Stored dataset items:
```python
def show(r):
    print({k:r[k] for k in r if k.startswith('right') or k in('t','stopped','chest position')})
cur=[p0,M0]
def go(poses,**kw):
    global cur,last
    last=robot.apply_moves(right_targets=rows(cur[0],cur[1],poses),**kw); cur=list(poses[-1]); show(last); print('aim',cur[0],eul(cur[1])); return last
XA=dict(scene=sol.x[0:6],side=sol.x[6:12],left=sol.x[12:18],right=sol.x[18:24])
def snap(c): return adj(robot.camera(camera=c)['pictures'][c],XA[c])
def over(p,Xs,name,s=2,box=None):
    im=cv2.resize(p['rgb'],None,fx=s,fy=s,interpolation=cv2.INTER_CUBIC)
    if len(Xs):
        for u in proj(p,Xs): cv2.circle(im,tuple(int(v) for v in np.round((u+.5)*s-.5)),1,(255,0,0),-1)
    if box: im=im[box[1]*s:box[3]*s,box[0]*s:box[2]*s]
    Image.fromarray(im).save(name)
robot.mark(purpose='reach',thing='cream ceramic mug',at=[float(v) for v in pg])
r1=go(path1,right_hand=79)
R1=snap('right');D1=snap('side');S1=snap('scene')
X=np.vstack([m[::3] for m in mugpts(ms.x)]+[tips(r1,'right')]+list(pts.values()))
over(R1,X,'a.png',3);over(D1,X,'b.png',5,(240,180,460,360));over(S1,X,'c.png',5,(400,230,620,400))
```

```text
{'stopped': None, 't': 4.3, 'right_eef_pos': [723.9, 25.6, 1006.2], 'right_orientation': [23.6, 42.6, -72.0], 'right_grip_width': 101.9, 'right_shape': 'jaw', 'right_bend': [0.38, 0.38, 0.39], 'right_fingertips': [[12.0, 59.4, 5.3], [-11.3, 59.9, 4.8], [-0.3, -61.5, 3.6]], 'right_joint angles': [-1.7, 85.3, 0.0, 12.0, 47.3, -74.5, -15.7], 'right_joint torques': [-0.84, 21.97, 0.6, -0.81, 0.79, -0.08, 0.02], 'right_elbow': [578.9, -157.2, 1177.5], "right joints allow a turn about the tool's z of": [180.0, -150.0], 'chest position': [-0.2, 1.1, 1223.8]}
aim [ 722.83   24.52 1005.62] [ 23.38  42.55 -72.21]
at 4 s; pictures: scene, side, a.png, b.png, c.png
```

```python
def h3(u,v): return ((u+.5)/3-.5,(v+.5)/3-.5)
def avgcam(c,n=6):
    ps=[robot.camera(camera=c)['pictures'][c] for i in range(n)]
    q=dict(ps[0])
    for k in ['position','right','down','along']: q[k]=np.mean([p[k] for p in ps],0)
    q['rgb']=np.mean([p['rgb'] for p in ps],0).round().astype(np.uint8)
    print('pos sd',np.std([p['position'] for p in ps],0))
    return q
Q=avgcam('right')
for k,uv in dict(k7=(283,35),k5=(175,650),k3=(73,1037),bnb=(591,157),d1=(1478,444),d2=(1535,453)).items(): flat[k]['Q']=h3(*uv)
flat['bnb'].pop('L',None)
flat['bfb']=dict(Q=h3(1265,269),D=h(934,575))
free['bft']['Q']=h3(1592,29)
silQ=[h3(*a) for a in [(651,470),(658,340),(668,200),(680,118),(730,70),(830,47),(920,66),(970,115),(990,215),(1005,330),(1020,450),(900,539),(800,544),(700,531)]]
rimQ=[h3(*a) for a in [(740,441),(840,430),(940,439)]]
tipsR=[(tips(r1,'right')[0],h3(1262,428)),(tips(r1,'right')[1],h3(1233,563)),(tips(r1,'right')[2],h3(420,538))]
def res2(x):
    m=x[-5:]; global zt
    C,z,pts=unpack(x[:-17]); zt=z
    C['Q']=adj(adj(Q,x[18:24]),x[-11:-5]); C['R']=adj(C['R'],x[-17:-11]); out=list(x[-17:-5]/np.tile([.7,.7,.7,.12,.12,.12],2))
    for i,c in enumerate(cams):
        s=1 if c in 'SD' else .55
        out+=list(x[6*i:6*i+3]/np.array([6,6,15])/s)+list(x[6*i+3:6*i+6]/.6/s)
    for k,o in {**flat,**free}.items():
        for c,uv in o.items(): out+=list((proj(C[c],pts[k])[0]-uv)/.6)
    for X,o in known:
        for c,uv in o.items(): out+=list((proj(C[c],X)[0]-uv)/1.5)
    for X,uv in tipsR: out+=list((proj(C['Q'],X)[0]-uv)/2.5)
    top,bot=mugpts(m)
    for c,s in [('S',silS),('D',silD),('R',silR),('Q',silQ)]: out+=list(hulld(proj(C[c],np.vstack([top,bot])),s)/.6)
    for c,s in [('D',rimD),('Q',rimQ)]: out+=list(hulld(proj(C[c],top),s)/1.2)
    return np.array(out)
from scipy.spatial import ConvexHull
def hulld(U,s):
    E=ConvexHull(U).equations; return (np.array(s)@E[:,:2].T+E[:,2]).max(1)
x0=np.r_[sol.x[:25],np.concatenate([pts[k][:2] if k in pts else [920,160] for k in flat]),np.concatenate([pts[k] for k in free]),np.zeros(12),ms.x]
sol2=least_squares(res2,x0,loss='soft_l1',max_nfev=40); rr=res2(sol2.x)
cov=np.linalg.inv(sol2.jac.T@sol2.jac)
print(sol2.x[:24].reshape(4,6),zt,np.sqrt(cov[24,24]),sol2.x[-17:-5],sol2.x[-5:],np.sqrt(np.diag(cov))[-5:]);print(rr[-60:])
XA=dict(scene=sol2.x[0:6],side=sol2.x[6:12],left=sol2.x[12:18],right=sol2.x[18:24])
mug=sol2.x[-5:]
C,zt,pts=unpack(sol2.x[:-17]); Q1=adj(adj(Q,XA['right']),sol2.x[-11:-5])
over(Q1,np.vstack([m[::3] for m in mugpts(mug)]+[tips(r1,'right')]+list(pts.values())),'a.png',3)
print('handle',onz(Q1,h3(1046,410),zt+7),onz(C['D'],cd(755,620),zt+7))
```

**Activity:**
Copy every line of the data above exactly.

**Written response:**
```python
def show(r):
    print({k:r[k] for k in r if k.startswith('right') or k in('t','stopped','chest position')})
cur=[p0,M0]
def go(poses,**kw):
    global cur,last
    last=robot.apply_moves(right_targets=rows(cur[0],cur[1],poses),**kw); cur=list(poses[-1]); show(last); print('aim',cur[0],eul(cur[1])); return last
XA=dict(scene=sol.x[0:6],side=sol.x[6:12],left=sol.x[12:18],right=sol.x[18:24])
def snap(c): return adj(robot.camera(camera=c)['pictures'][c],XA[c])
def over(p,Xs,name,s=2,box=None):
    im=cv2.resize(p['rgb'],None,fx=s,fy=s,interpolation=cv2.INTER_CUBIC)
    if len(Xs):
        for u in proj(p,Xs): cv2.circle(im,tuple(int(v) for v in np.round((u+.5)*s-.5)),1,(255,0,0),-1)
    if box: im=im[box[1]*s:box[3]*s,box[0]*s:box[2]*s]
    Image.fromarray(im).save(name)
robot.mark(purpose='reach',thing='cream ceramic mug',at=[float(v) for v in pg])
r1=go(path1,right_hand=79)
R1=snap('right');D1=snap('side');S1=snap('scene')
X=np.vstack([m[::3] for m in mugpts(ms.x)]+[tips(r1,'right')]+list(pts.values()))
over(R1,X,'a.png',3);over(D1,X,'b.png',5,(240,180,460,360));over(S1,X,'c.png',5,(400,230,620,400))
```

```text
{'stopped': None, 't': 4.3, 'right_eef_pos': [723.9, 25.6, 1006.2], 'right_orientation': [23.6, 42.6, -72.0], 'right_grip_width': 101.9, 'right_shape': 'jaw', 'right_bend': [0.38, 0.38, 0.39], 'right_fingertips': [[12.0, 59.4, 5.3], [-11.3, 59.9, 4.8], [-0.3, -61.5, 3.6]], 'right_joint angles': [-1.7, 85.3, 0.0, 12.0, 47.3, -74.5, -15.7], 'right_joint torques': [-0.84, 21.97, 0.6, -0.81, 0.79, -0.08, 0.02], 'right_elbow': [578.9, -157.2, 1177.5], "right joints allow a turn about the tool's z of": [180.0, -150.0], 'chest position': [-0.2, 1.1, 1223.8]}
aim [ 722.83   24.52 1005.62] [ 23.38  42.55 -72.21]
at 4 s; pictures: scene, side, a.png, b.png, c.png
```

```python
def h3(u,v): return ((u+.5)/3-.5,(v+.5)/3-.5)
def avgcam(c,n=6):
    ps=[robot.camera(camera=c)['pictures'][c] for i in range(n)]
    q=dict(ps[0])
    for k in ['position','right','down','along']: q[k]=np.mean([p[k] for p in ps],0)
    q['rgb']=np.mean([p['rgb'] for p in ps],0).round().astype(np.uint8)
    print('pos sd',np.std([p['position'] for p in ps],0))
    return q
Q=avgcam('right')
for k,uv in dict(k7=(283,35),k5=(175,650),k3=(73,1037),bnb=(591,157),d1=(1478,444),d2=(1535,453)).items(): flat[k]['Q']=h3(*uv)
flat['bnb'].pop('L',None)
flat['bfb']=dict(Q=h3(1265,269),D=h(934,575))
free['bft']['Q']=h3(1592,29)
silQ=[h3(*a) for a in [(651,470),(658,340),(668,200),(680,118),(730,70),(830,47),(920,66),(970,115),(990,215),(1005,330),(1020,450),(900,539),(800,544),(700,531)]]
rimQ=[h3(*a) for a in [(740,441),(840,430),(940,439)]]
tipsR=[(tips(r1,'right')[0],h3(1262,428)),(tips(r1,'right')[1],h3(1233,563)),(tips(r1,'right')[2],h3(420,538))]
def res2(x):
    m=x[-5:]; global zt
    C,z,pts=unpack(x[:-17]); zt=z
    C['Q']=adj(adj(Q,x[18:24]),x[-11:-5]); C['R']=adj(C['R'],x[-17:-11]); out=list(x[-17:-5]/np.tile([.7,.7,.7,.12,.12,.12],2))
    for i,c in enumerate(cams):
        s=1 if c in 'SD' else .55
        out+=list(x[6*i:6*i+3]/np.array([6,6,15])/s)+list(x[6*i+3:6*i+6]/.6/s)
    for k,o in {**flat,**free}.items():
        for c,uv in o.items(): out+=list((proj(C[c],pts[k])[0]-uv)/.6)
    for X,o in known:
        for c,uv in o.items(): out+=list((proj(C[c],X)[0]-uv)/1.5)
    for X,uv in tipsR: out+=list((proj(C['Q'],X)[0]-uv)/2.5)
    top,bot=mugpts(m)
    for c,s in [('S',silS),('D',silD),('R',silR),('Q',silQ)]: out+=list(hulld(proj(C[c],np.vstack([top,bot])),s)/.6)
    for c,s in [('D',rimD),('Q',rimQ)]: out+=list(hulld(proj(C[c],top),s)/1.2)
    return np.array(out)
from scipy.spatial import ConvexHull
def hulld(U,s):
    E=ConvexHull(U).equations; return (np.array(s)@E[:,:2].T+E[:,2]).max(1)
x0=np.r_[sol.x[:25],np.concatenate([pts[k][:2] if k in pts else [920,160] for k in flat]),np.concatenate([pts[k] for k in free]),np.zeros(12),ms.x]
sol2=least_squares(res2,x0,loss='soft_l1',max_nfev=40); rr=res2(sol2.x)
cov=np.linalg.inv(sol2.jac.T@sol2.jac)
print(sol2.x[:24].reshape(4,6),zt,np.sqrt(cov[24,24]),sol2.x[-17:-5],sol2.x[-5:],np.sqrt(np.diag(cov))[-5:]);print(rr[-60:])
XA=dict(scene=sol2.x[0:6],side=sol2.x[6:12],left=sol2.x[12:18],right=sol2.x[18:24])
mug=sol2.x[-5:]
C,zt,pts=unpack(sol2.x[:-17]); Q1=adj(adj(Q,XA['right']),sol2.x[-11:-5])
over(Q1,np.vstack([m[::3] for m in mugpts(mug)]+[tips(r1,'right')]+list(pts.values())),'a.png',3)
print('handle',onz(Q1,h3(1046,410),zt+7),onz(C['D'],cd(755,620),zt+7))
```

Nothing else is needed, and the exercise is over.